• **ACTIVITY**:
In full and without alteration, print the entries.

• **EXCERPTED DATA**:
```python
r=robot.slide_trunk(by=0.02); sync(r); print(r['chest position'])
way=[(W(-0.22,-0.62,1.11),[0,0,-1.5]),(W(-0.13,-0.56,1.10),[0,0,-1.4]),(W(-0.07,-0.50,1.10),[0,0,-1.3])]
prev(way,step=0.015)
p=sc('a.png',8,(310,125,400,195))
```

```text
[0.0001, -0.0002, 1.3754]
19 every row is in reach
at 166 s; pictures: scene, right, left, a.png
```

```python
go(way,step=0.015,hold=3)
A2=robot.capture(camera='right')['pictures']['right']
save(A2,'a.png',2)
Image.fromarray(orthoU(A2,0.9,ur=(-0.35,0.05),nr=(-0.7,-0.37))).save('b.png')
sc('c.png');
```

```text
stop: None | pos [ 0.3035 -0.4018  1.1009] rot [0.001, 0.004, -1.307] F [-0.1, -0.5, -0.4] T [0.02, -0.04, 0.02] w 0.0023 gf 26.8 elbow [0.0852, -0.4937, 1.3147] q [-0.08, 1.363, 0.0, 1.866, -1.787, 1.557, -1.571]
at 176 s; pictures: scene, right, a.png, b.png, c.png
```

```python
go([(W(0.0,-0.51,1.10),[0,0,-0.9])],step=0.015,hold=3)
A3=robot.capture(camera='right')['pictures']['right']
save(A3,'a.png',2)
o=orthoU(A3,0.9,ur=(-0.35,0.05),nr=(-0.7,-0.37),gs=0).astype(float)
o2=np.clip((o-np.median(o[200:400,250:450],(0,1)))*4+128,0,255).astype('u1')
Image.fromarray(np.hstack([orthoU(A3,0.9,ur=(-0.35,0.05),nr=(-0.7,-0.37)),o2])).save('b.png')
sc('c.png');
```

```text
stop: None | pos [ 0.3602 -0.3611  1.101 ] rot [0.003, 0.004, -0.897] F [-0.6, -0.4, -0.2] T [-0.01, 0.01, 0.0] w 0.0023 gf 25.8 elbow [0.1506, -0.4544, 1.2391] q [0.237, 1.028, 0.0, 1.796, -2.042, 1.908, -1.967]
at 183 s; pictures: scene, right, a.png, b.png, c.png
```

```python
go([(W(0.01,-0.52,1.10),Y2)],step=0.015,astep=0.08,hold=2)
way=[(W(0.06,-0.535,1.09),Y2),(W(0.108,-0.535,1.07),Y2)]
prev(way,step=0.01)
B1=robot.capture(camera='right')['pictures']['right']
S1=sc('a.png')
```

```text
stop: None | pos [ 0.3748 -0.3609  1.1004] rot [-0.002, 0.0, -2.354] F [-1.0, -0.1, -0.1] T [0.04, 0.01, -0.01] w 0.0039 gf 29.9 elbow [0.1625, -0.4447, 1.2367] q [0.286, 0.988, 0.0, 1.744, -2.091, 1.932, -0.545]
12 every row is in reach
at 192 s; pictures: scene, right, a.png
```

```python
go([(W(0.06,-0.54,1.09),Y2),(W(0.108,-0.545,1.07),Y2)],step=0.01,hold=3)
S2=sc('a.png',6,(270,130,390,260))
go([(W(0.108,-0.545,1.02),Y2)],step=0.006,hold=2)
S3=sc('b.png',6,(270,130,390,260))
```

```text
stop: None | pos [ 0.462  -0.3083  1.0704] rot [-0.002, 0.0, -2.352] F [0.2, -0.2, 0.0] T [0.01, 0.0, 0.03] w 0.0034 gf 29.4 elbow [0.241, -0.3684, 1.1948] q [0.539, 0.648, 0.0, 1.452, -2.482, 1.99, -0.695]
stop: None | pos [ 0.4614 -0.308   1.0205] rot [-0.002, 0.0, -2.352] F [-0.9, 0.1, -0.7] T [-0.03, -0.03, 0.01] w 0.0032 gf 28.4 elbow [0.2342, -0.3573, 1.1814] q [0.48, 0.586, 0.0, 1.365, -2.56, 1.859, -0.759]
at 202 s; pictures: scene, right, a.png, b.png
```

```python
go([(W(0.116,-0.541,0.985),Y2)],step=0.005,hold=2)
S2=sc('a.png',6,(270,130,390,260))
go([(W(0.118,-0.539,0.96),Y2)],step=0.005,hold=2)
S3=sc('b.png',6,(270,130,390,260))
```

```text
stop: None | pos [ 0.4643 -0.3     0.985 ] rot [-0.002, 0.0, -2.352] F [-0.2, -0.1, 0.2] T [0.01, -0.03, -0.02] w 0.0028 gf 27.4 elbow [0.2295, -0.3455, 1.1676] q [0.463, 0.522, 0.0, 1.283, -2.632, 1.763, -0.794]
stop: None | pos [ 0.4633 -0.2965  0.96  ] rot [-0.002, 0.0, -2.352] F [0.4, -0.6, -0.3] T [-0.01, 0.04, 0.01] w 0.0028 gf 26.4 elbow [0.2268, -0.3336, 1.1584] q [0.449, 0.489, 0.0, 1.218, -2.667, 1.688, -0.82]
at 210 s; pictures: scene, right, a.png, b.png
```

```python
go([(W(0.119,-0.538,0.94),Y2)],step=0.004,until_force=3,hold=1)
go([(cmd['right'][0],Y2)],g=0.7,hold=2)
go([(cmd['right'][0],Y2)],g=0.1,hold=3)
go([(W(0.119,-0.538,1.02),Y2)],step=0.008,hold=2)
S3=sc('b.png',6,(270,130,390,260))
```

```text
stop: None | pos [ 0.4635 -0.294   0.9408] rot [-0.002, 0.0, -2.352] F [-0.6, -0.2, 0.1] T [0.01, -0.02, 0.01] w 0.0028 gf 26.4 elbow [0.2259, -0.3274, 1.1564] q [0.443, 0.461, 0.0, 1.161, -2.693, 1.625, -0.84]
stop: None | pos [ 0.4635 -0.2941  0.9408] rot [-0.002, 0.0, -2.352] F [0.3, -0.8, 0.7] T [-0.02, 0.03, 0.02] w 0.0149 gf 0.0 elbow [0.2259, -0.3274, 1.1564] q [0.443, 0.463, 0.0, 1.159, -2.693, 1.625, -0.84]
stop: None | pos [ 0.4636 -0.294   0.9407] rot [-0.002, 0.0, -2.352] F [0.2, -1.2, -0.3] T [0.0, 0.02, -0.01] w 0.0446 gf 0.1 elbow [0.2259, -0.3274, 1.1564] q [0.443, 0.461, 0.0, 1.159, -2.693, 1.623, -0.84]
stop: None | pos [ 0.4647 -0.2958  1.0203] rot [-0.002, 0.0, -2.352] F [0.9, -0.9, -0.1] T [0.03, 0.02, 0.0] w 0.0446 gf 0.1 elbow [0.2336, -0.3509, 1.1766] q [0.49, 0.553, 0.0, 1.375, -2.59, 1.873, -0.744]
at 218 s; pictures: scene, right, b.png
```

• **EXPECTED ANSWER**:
```python
r=robot.slide_trunk(by=0.02); sync(r); print(r['chest position'])
way=[(W(-0.22,-0.62,1.11),[0,0,-1.5]),(W(-0.13,-0.56,1.10),[0,0,-1.4]),(W(-0.07,-0.50,1.10),[0,0,-1.3])]
prev(way,step=0.015)
p=sc('a.png',8,(310,125,400,195))
```

```text
[0.0001, -0.0002, 1.3754]
19 every row is in reach
at 166 s; pictures: scene, right, left, a.png
```

```python
go(way,step=0.015,hold=3)
A2=robot.capture(camera='right')['pictures']['right']
save(A2,'a.png',2)
Image.fromarray(orthoU(A2,0.9,ur=(-0.35,0.05),nr=(-0.7,-0.37))).save('b.png')
sc('c.png');
```

```text
stop: None | pos [ 0.3035 -0.4018  1.1009] rot [0.001, 0.004, -1.307] F [-0.1, -0.5, -0.4] T [0.02, -0.04, 0.02] w 0.0023 gf 26.8 elbow [0.0852, -0.4937, 1.3147] q [-0.08, 1.363, 0.0, 1.866, -1.787, 1.557, -1.571]
at 176 s; pictures: scene, right, a.png, b.png, c.png
```

```python
go([(W(0.0,-0.51,1.10),[0,0,-0.9])],step=0.015,hold=3)
A3=robot.capture(camera='right')['pictures']['right']
save(A3,'a.png',2)
o=orthoU(A3,0.9,ur=(-0.35,0.05),nr=(-0.7,-0.37),gs=0).astype(float)
o2=np.clip((o-np.median(o[200:400,250:450],(0,1)))*4+128,0,255).astype('u1')
Image.fromarray(np.hstack([orthoU(A3,0.9,ur=(-0.35,0.05),nr=(-0.7,-0.37)),o2])).save('b.png')
sc('c.png');
```

```text
stop: None | pos [ 0.3602 -0.3611  1.101 ] rot [0.003, 0.004, -0.897] F [-0.6, -0.4, -0.2] T [-0.01, 0.01, 0.0] w 0.0023 gf 25.8 elbow [0.1506, -0.4544, 1.2391] q [0.237, 1.028, 0.0, 1.796, -2.042, 1.908, -1.967]
at 183 s; pictures: scene, right, a.png, b.png, c.png
```

```python
go([(W(0.01,-0.52,1.10),Y2)],step=0.015,astep=0.08,hold=2)
way=[(W(0.06,-0.535,1.09),Y2),(W(0.108,-0.535,1.07),Y2)]
prev(way,step=0.01)
B1=robot.capture(camera='right')['pictures']['right']
S1=sc('a.png')
```

```text
stop: None | pos [ 0.3748 -0.3609  1.1004] rot [-0.002, 0.0, -2.354] F [-1.0, -0.1, -0.1] T [0.04, 0.01, -0.01] w 0.0039 gf 29.9 elbow [0.1625, -0.4447, 1.2367] q [0.286, 0.988, 0.0, 1.744, -2.091, 1.932, -0.545]
12 every row is in reach
at 192 s; pictures: scene, right, a.png
```

```python
go([(W(0.06,-0.54,1.09),Y2),(W(0.108,-0.545,1.07),Y2)],step=0.01,hold=3)
S2=sc('a.png',6,(270,130,390,260))
go([(W(0.108,-0.545,1.02),Y2)],step=0.006,hold=2)
S3=sc('b.png',6,(270,130,390,260))
```

```text
stop: None | pos [ 0.462  -0.3083  1.0704] rot [-0.002, 0.0, -2.352] F [0.2, -0.2, 0.0] T [0.01, 0.0, 0.03] w 0.0034 gf 29.4 elbow [0.241, -0.3684, 1.1948] q [0.539, 0.648, 0.0, 1.452, -2.482, 1.99, -0.695]
stop: None | pos [ 0.4614 -0.308   1.0205] rot [-0.002, 0.0, -2.352] F [-0.9, 0.1, -0.7] T [-0.03, -0.03, 0.01] w 0.0032 gf 28.4 elbow [0.2342, -0.3573, 1.1814] q [0.48, 0.586, 0.0, 1.365, -2.56, 1.859, -0.759]
at 202 s; pictures: scene, right, a.png, b.png
```

```python
go([(W(0.116,-0.541,0.985),Y2)],step=0.005,hold=2)
S2=sc('a.png',6,(270,130,390,260))
go([(W(0.118,-0.539,0.96),Y2)],step=0.005,hold=2)
S3=sc('b.png',6,(270,130,390,260))
```

```text
stop: None | pos [ 0.4643 -0.3     0.985 ] rot [-0.002, 0.0, -2.352] F [-0.2, -0.1, 0.2] T [0.01, -0.03, -0.02] w 0.0028 gf 27.4 elbow [0.2295, -0.3455, 1.1676] q [0.463, 0.522, 0.0, 1.283, -2.632, 1.763, -0.794]
stop: None | pos [ 0.4633 -0.2965  0.96  ] rot [-0.002, 0.0, -2.352] F [0.4, -0.6, -0.3] T [-0.01, 0.04, 0.01] w 0.0028 gf 26.4 elbow [0.2268, -0.3336, 1.1584] q [0.449, 0.489, 0.0, 1.218, -2.667, 1.688, -0.82]
at 210 s; pictures: scene, right, a.png, b.png
```

```python
go([(W(0.119,-0.538,0.94),Y2)],step=0.004,until_force=3,hold=1)
go([(cmd['right'][0],Y2)],g=0.7,hold=2)
go([(cmd['right'][0],Y2)],g=0.1,hold=3)
go([(W(0.119,-0.538,1.02),Y2)],step=0.008,hold=2)
S3=sc('b.png',6,(270,130,390,260))
```

```text
stop: None | pos [ 0.4635 -0.294   0.9408] rot [-0.002, 0.0, -2.352] F [-0.6, -0.2, 0.1] T [0.01, -0.02, 0.01] w 0.0028 gf 26.4 elbow [0.2259, -0.3274, 1.1564] q [0.443, 0.461, 0.0, 1.161, -2.693, 1.625, -0.84]
stop: None | pos [ 0.4635 -0.2941  0.9408] rot [-0.002, 0.0, -2.352] F [0.3, -0.8, 0.7] T [-0.02, 0.03, 0.02] w 0.0149 gf 0.0 elbow [0.2259, -0.3274, 1.1564] q [0.443, 0.463, 0.0, 1.159, -2.693, 1.625, -0.84]
stop: None | pos [ 0.4636 -0.294   0.9407] rot [-0.002, 0.0, -2.352] F [0.2, -1.2, -0.3] T [0.0, 0.02, -0.01] w 0.0446 gf 0.1 elbow [0.2259, -0.3274, 1.1564] q [0.443, 0.461, 0.0, 1.159, -2.693, 1.623, -0.84]
stop: None | pos [ 0.4647 -0.2958  1.0203] rot [-0.002, 0.0, -2.352] F [0.9, -0.9, -0.1] T [0.03, 0.02, 0.0] w 0.0446 gf 0.1 elbow [0.2336, -0.3509, 1.1766] q [0.49, 0.553, 0.0, 1.375, -2.59, 1.873, -0.744]
at 218 s; pictures: scene, right, b.png
```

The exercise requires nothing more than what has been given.